Das alles ist so denkbar wie absehbar. Kanzler Merz scheint dennoch geneigt, einen solchen Gang der Dinge – wenn nicht aufzuhalten – so doch zu verzögern. Er hat Präsident Selenskyj nicht widersprochen, als der in Berlin so unverblümt wie taktisch wenig versiert verkündet hat, dass Deutschland schon vieles von dem übernommen habe, was noch vor nicht allzu langer Zeit die Amerikaner geleistet hätten. Auch einen Waffentransfer auf deren Niveau?

Wie auch immer – wirkungsvoller kann man Donald Trump nicht einladen, sich zu verabschieden. Er kann gegenüber Kiew argumentieren: Wir gehen, denn Deutschland kommt. Und wenn Merz Glück hat, verzichtet er auf den Zusatz: Und wird sich übernehmen.

Diese 90 Milliarden kosten mehr als 90 Milliarden

Die strategische Partnerschaft ist ein Etikett aus Semantik und Symbolik, aber ohne wirkliche Substanz, solange sich nicht mindestens die Europäische Union in gleicher Weise ins Zeug legt. Ursula von der Leyen täte das sicher gern, aber ihr hängen ja bekanntlich die Mitgliedsstaaten wie Mühlsteine am Hals.

Zunächst müssten die die seit Monaten versprochenen 90 Milliarden Euro für Kiew beim informellen Europäischen Rat Ende April durchwinken, die an eine Kreditaufnahme am Kapitalmarkt gebunden sind.

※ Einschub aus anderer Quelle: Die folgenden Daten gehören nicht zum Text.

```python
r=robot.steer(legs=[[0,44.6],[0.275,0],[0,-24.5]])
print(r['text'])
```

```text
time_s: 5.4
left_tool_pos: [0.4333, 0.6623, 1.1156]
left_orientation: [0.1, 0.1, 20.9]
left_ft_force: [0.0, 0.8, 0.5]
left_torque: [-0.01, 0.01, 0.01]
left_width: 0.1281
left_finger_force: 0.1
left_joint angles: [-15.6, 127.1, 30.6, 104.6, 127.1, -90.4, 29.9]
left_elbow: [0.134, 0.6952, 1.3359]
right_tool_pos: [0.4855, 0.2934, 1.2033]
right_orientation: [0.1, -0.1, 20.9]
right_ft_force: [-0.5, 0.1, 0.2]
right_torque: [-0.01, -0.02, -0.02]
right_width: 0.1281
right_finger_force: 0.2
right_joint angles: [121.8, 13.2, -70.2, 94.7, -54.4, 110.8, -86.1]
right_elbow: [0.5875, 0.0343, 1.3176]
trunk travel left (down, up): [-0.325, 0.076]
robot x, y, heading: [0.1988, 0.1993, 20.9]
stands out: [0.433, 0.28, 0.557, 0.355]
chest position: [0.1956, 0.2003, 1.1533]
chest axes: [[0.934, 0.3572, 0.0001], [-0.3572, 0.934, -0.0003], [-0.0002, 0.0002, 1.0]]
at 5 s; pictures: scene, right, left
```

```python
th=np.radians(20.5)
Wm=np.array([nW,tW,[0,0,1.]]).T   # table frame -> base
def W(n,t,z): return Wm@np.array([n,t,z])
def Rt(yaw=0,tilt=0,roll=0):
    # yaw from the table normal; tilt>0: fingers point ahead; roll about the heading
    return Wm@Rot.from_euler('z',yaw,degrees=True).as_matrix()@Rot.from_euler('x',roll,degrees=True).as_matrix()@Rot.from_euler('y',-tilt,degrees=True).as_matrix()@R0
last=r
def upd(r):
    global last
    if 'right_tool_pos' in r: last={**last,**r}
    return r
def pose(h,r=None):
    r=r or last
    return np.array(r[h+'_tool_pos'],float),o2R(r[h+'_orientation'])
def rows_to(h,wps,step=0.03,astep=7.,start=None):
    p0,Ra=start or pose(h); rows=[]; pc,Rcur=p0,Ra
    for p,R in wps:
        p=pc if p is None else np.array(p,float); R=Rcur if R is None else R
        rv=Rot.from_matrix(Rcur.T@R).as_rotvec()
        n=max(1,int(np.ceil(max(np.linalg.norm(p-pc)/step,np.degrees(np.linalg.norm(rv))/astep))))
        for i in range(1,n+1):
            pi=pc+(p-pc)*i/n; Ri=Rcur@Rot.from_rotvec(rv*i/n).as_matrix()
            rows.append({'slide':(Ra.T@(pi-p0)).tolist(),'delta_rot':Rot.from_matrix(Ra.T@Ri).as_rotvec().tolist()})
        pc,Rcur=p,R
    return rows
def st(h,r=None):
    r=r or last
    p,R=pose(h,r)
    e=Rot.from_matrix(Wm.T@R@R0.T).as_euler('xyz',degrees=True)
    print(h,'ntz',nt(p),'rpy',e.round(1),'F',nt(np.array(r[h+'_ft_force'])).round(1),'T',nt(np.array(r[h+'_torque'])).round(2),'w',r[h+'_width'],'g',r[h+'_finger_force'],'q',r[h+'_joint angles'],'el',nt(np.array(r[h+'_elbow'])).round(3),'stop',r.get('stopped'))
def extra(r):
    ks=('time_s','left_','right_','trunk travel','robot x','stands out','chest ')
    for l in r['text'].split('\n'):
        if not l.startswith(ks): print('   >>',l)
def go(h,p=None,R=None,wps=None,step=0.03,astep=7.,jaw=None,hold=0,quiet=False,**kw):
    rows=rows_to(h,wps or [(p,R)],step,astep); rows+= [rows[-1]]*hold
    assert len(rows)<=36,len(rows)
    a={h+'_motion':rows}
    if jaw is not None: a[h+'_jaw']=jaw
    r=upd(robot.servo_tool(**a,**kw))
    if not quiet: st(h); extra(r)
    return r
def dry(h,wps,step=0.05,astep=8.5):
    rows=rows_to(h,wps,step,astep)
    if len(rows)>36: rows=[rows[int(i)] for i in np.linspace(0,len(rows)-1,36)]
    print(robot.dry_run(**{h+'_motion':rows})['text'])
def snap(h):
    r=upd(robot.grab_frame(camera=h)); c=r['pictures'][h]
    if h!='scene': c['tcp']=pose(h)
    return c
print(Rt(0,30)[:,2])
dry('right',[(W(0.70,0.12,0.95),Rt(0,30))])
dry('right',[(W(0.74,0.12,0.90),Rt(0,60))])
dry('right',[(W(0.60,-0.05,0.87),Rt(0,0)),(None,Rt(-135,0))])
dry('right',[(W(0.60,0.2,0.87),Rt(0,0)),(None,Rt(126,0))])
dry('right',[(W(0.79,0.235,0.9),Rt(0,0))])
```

Dafür bürgen die 27 Mitgliedsstaaten, deren Gesamtverschuldung von augenblicklich 14,6 Billionen Euro dabei durchaus ins Gewicht fällt. Das lässt auf die Refinanzierungszinsen gespannt sein.

Mit anderen Worten: Diese 90 Milliarden kosten mehr als 90 Milliarden. Wie oft wird man sich das noch leisten können? Der ukrainische Staat dürfte erst wieder finanziell satisfaktionsfähig sein, wenn der Krieg vorbei ist. Wobei gleichfalls zu beachten wäre, dass Viktor Orbán im April noch regiert. Daher ist offen, ob er sich ein erneutes Veto verkneift oder einlegt. Und eines dürfte unstrittig sein: Ohne die USA sowieso, aber auch ohne die EU kann Deutschland allein der Ukraine keine immerwährende Kriegstüchtigkeit verschaffen. Und: Reicht es nicht, wenn Merz rhetorisch auf großem Fuß lebt?

Präsident Selenskyj will wieder in die NATO

Wolodymyr Selenskyj hat in Berlin wieder davon gesprochen, dass er doch in die NATO wolle, nicht nur in die EU. Damit wurde eine Kompromisslinie verlassen, die von Kiew schon einmal bezogen wurde, als die US-Regierung im November ihren 28-Punkte-Plan für eine Lösung des Konflikts unterbreitet hatte.

Wenn das obsolet sein soll, ist ein Ende des Krieges, den Russland vor allem führt, um einen ukrainischen NATO-Beitritt zu verhindern, erst einmal abgesagt. Wenn Selenskyj diesen Maximalismus zückt, hat Friedrich Merz daran seinen Anteil. Er nimmt dafür die gesamte deutsche Gesellschaft in Haftung. Was viel zu selten thematisiert wird – welches Mandat er dafür hat.